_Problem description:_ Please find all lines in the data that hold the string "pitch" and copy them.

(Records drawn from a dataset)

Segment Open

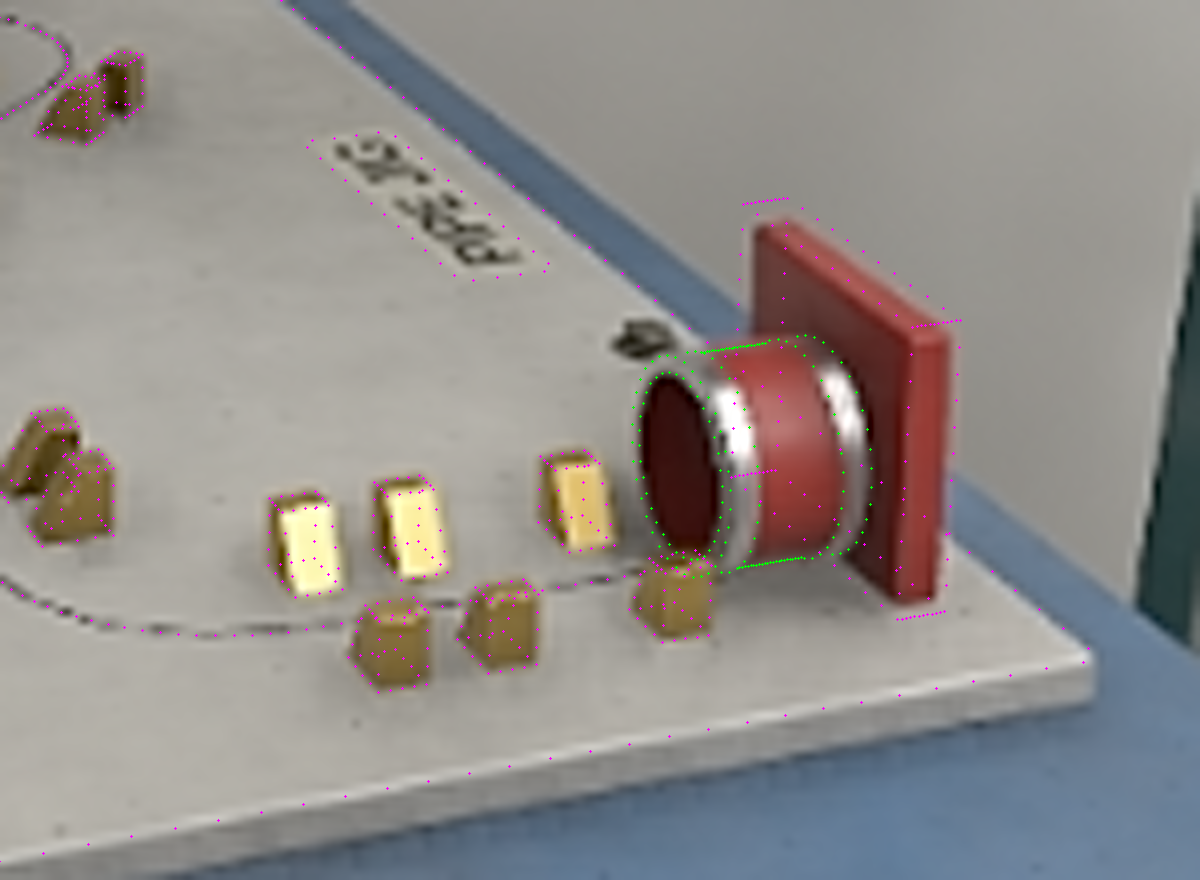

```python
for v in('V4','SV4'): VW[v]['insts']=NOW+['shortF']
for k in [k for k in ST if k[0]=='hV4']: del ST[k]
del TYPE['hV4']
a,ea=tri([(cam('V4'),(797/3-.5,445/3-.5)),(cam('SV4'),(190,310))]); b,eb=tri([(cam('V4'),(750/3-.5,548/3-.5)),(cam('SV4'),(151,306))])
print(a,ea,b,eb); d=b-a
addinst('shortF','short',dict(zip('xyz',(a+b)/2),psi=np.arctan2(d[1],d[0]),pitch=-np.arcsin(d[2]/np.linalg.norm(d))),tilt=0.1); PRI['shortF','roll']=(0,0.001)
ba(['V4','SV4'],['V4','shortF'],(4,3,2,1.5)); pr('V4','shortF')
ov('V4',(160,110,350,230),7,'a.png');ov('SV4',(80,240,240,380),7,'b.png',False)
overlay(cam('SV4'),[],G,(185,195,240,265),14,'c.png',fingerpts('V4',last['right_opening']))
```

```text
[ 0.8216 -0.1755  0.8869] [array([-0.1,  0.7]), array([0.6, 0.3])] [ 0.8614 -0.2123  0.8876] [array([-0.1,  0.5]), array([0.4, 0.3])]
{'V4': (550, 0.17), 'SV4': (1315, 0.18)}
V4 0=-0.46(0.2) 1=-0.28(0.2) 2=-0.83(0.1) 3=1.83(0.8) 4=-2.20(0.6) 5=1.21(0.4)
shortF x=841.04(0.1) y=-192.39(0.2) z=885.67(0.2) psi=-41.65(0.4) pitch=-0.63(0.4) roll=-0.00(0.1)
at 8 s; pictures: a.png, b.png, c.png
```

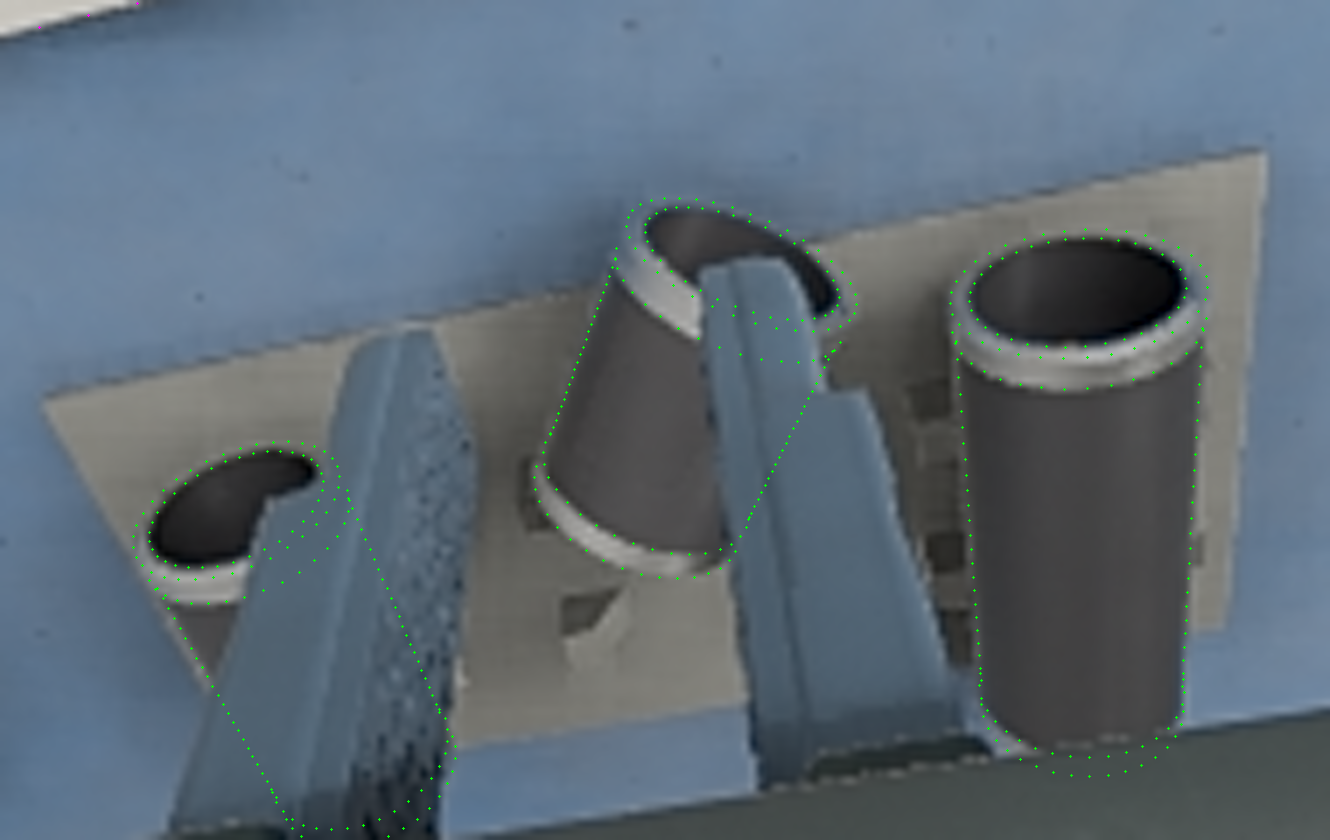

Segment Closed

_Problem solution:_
addinst('shortF','short',dict(zip('xyz',(a+b)/2),psi=np.arctan2(d[1],d[0]),pitch=-np.arcsin(d[2]/np.linalg.norm(d))),tilt=0.1); PRI['shortF','roll']=(0,0.001)
shortF x=841.04(0.1) y=-192.39(0.2) z=885.67(0.2) psi=-41.65(0.4) pitch=-0.63(0.4) roll=-0.00(0.1)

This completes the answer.